Prevention and Control of Multidrug-Resistant Organism Infections
Multidrug-resistant organisms (MDROs) are a major concern for most hospitals. Causing infections for which antibiotic therapy is limited and in some cases no longer effective, they are associated with high morbidity and mortality rates and represent a significant burden on healthcare resources.
Most frequently spread through auto-infection or cross-transmitted between patients through healthcare workers, MDRO infections are highly contagious and can be responsible for outbreaks.

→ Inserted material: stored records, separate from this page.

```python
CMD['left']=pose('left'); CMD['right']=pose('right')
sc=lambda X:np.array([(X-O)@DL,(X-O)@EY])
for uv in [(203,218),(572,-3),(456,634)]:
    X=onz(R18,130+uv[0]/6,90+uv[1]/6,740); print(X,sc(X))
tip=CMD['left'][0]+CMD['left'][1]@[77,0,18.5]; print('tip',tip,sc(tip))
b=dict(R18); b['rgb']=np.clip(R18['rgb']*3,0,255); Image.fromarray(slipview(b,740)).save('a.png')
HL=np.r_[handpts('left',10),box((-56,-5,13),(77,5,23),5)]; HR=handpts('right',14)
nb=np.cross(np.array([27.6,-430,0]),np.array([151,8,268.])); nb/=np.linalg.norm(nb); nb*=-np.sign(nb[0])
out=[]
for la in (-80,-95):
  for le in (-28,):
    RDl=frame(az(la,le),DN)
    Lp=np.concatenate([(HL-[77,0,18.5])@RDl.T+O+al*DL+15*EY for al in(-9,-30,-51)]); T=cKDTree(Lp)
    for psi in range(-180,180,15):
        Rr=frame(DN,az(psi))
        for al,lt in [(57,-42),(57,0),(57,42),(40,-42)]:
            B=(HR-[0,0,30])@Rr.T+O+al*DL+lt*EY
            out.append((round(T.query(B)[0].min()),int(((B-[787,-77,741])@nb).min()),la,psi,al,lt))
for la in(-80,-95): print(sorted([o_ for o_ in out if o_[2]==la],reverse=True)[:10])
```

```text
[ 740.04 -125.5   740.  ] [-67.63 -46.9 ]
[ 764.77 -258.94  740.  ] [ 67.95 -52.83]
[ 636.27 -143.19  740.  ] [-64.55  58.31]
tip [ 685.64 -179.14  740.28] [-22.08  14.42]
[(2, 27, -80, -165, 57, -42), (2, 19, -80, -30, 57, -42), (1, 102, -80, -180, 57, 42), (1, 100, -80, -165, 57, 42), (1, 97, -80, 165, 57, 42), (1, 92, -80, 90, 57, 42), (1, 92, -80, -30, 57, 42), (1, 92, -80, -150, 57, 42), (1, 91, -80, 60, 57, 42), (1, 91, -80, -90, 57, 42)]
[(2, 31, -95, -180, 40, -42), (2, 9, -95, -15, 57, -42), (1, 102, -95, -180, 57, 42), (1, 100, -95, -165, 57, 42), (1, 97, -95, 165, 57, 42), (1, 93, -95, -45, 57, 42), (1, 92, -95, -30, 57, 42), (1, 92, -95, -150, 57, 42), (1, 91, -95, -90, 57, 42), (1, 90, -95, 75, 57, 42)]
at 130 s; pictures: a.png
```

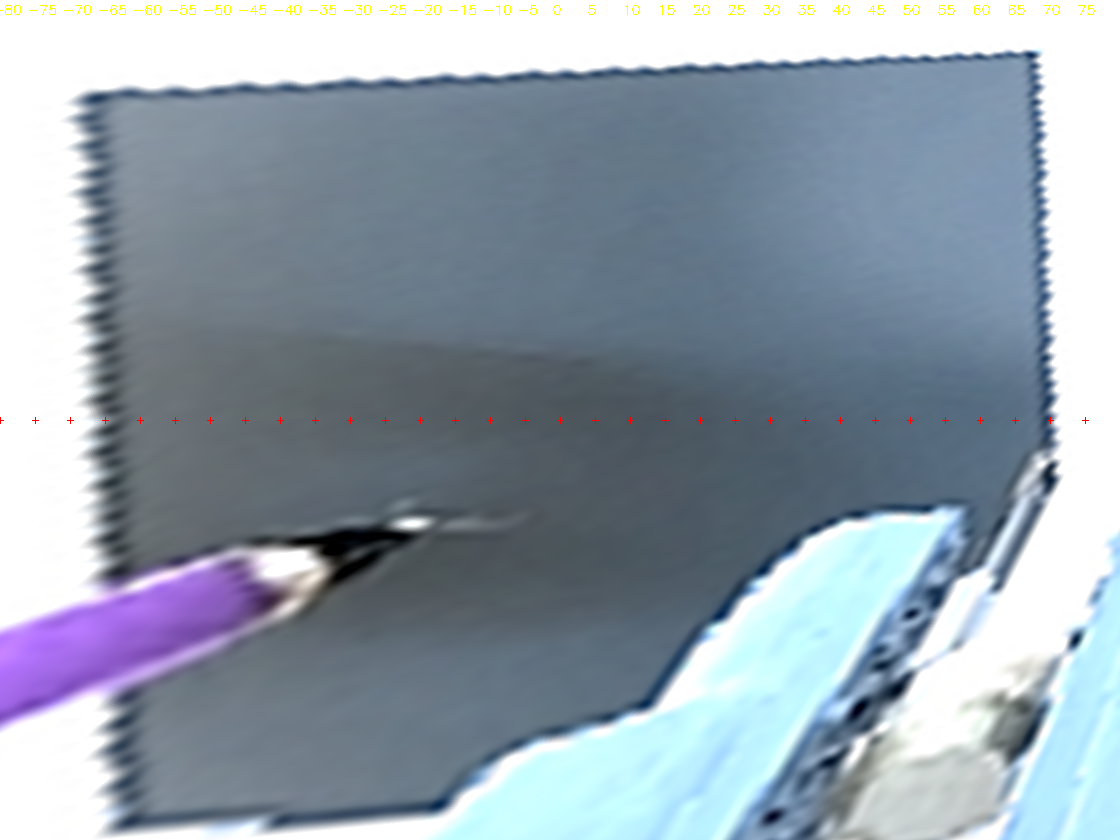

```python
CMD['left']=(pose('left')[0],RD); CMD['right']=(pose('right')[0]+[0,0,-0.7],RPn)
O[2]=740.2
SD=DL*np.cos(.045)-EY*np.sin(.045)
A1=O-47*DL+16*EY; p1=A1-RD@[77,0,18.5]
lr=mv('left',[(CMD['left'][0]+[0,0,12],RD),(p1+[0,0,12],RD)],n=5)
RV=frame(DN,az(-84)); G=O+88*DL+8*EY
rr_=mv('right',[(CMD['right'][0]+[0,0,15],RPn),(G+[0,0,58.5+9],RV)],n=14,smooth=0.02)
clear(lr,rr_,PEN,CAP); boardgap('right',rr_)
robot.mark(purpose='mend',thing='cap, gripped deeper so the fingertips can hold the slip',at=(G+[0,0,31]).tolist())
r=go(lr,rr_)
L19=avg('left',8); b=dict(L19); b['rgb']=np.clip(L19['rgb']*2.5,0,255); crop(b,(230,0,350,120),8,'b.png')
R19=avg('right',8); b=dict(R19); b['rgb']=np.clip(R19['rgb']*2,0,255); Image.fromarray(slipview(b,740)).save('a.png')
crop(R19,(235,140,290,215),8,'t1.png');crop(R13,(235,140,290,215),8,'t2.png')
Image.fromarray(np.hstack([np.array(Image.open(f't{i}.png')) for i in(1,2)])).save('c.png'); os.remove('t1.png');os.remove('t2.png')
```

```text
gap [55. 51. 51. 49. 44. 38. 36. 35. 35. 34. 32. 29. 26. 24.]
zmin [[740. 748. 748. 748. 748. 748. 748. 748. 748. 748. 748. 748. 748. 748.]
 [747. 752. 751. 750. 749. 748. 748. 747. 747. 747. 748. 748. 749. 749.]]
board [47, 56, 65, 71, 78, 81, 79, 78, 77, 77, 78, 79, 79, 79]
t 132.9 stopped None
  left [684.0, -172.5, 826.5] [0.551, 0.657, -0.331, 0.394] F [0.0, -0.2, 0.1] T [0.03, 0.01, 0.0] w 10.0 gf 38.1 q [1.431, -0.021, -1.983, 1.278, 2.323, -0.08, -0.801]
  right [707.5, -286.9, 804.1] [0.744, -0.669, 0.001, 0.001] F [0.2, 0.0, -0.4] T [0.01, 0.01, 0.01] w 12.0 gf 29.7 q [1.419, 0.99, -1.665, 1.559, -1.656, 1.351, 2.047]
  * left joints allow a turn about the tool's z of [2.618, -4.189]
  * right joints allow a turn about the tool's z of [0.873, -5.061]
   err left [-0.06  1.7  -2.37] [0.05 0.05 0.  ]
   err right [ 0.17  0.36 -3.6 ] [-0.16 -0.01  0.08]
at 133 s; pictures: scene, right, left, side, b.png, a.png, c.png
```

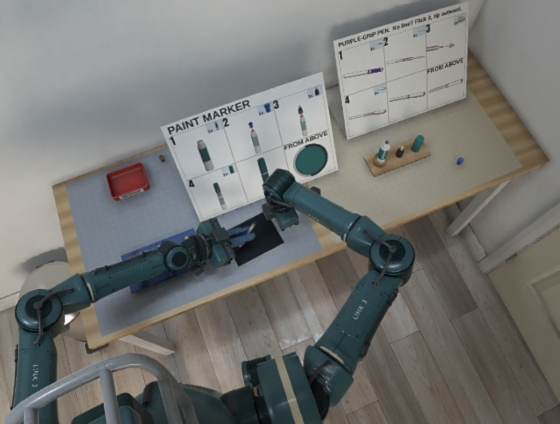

Three of the most common MDROs are :
- methicillin-resistant Staphylococcus aureus (MRSA)
According to CDC data, the proportion of Staphylococcus aureus infections that are antimicrobial resistant has been growing significantly over the past few decades. In 1974, MRSA infections accounted for just two percent of the total number of S. aureus infections; in 1995 this had risen to 22%; and by 2004, over 60% of infections showed resistance in the US.
- extended spectrum ß-lactamase-producing Enterobacteria (ESBL)
Microbial resistance through extended-spectrum ß-lactamase was first reported in the 1980s, soon after the introduction of 3rd generation cepahlosporins in clinical practice. Today, ESBL-producing Enterobacteria are recognized as nosocomial pathogens of major importance.
- vancomycin-resistant enterococci (VRE)
Enterococci with acquired vancomycin resistance are responsible for 1 in 3 infections in US intensive care units and VRE outbreaks more than doubled in Europe between 2001 and 2004.1,2 Transfer of vancomycin resistance from enterococci to staphylococci (VRSA) is a major threat for the healthcare community.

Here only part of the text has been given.